Dusiu, przyjemnie się czyta takie wpisy, dobrze wiedzieć że są miejsca przyjazne opiekunkom. 
Cieszy to, że takich zadowolonych jest nas trochę-Ty,Werska, Luke, Tina, ja i jeszcze pewnie inni też nie mają powodów do narzekań 
21 sierpnia 2020 16:27 / 2 osobom podoba się ten post
Gusia29

Dusiu, przyjemnie się czyta takie wpisy, dobrze wiedzieć że są miejsca przyjazne opiekunkom. 
Cieszy to, że takich zadowolonych jest nas trochę-Ty,Werska, Luke, Tina, ja i jeszcze pewnie inni też nie mają powodów do narzekań :-)

Dziękuję  o i nawet dzis przy okazji wypadu po zakupki jeansy sobie sprawiłam w Primark. Są ok.

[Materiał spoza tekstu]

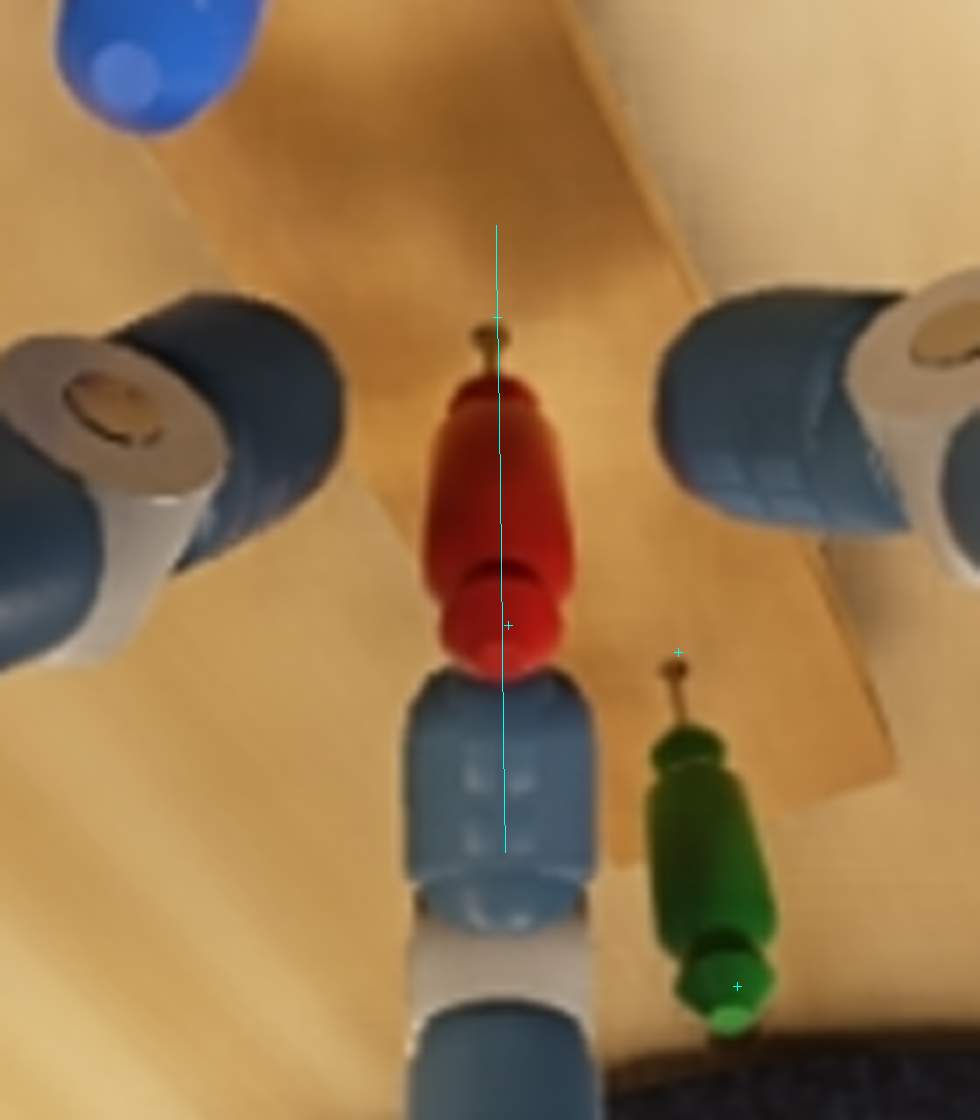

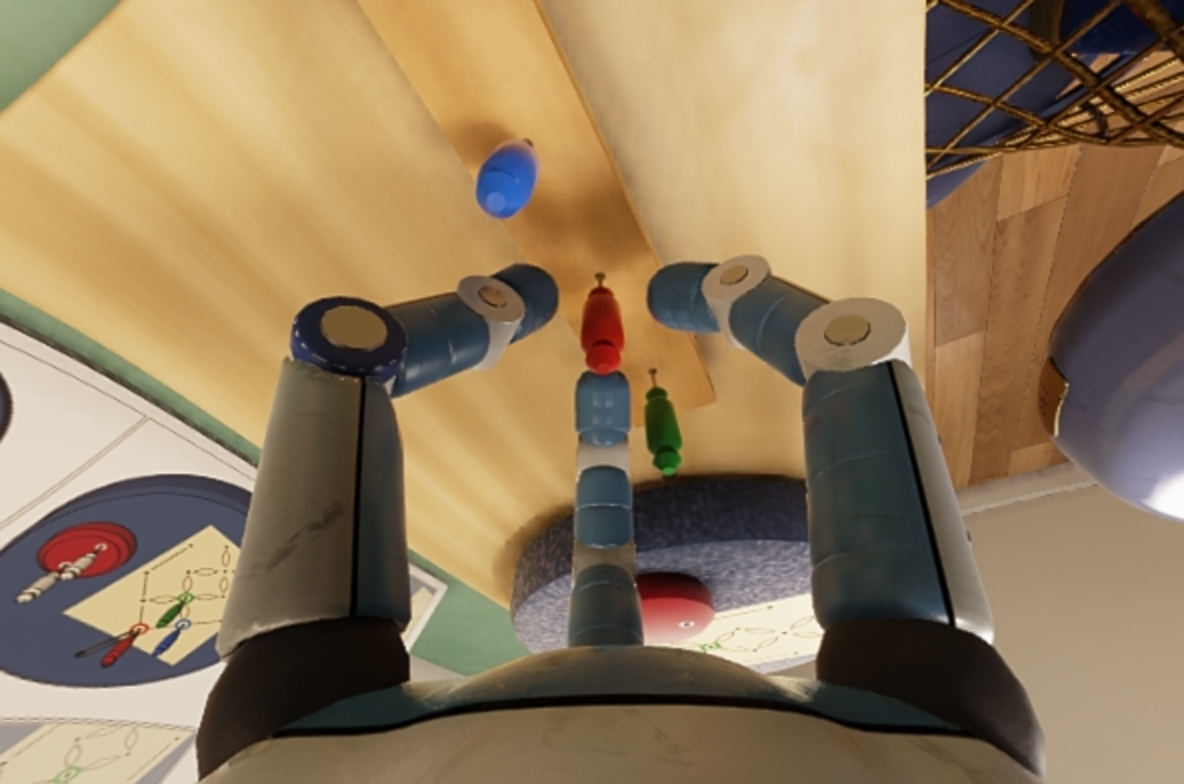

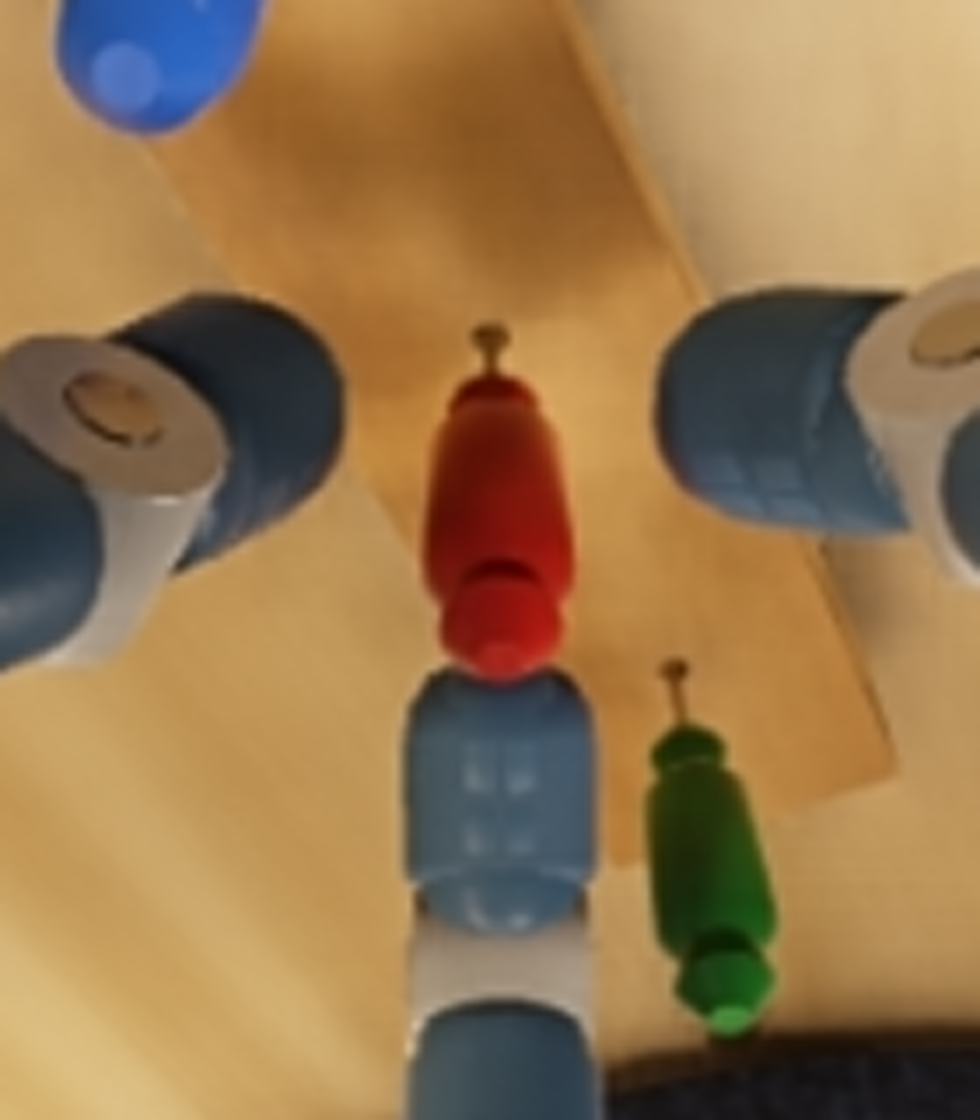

Może jeszcze na jedne się pokuszę. Jutro zawoze babkę do fryzjera tak więc godzinka luzu dla mnie. 
21 sierpnia 2020 18:57 / 3 osobom podoba się ten post
Dzień powoli chyli się ku końcowi. Nieśmialo ☔ deszczyk zaczyna pokapywać. Może przerodzi się to w coś większego. Ja siedzę na tarasie i delektuje się względnym spokojem. Upał przegonił dziadka do sypialni. Babcia leży w swoim łóżku. O 20 nastawić jeszcze sondę, przewinąć i dzień będzie skończony.  Miłego wieczoru kochani
21 sierpnia 2020 19:19 / 3 osobom podoba się ten post
Spotkałam się z koleżanką, która przyjechała 3 dni temu. Fajnie mieć tu kogoś takiego, z kim można pogadać, pospacerować, pojeździć rowerem...
Dzień ciut bardziej pracowity, "gospodarczy". Ale bez przesady
Os już podobno w ogrodzie nie ma, można siedzieć spokojnie na krzesełku przed drzwiami. Podopieczny lubi tak psa "wyprowadzać" wieczorem.
Dobrze, że pracuję w dobie telefonów komórkowych, internetu- bez tego już nie umiem sobie wyobrazić wyjazdów!
21 sierpnia 2020 21:02 / 5 osobom podoba się ten post
U mnie schematyczny plan dnia. Ponadto spokój i spokój. Zero stresu. Teraz byłem napoje w Penny kupić. Zawsze wieczorem, ale nie tylko, widzę ludzi różnych nacji. Mieszkają w pobliżu. Tak myślę, że gdyby nie oni, to te ulice  byłyby puste. W sklepach też by mniej ich chodziło. Tych syryjskich, czarnych, skośnookich ludzików A niektórzy to takie bryki mają, że... 
21 sierpnia 2020 21:31 / 6 osobom podoba się ten post
Powoli wracam do ustalonego rytmu . Staram się smutek przekuć w działanie . 
21 sierpnia 2020 22:04 / 2 osobom podoba się ten post
dorotee

Powoli wracam do ustalonego rytmu . Staram się smutek przekuć w działanie . 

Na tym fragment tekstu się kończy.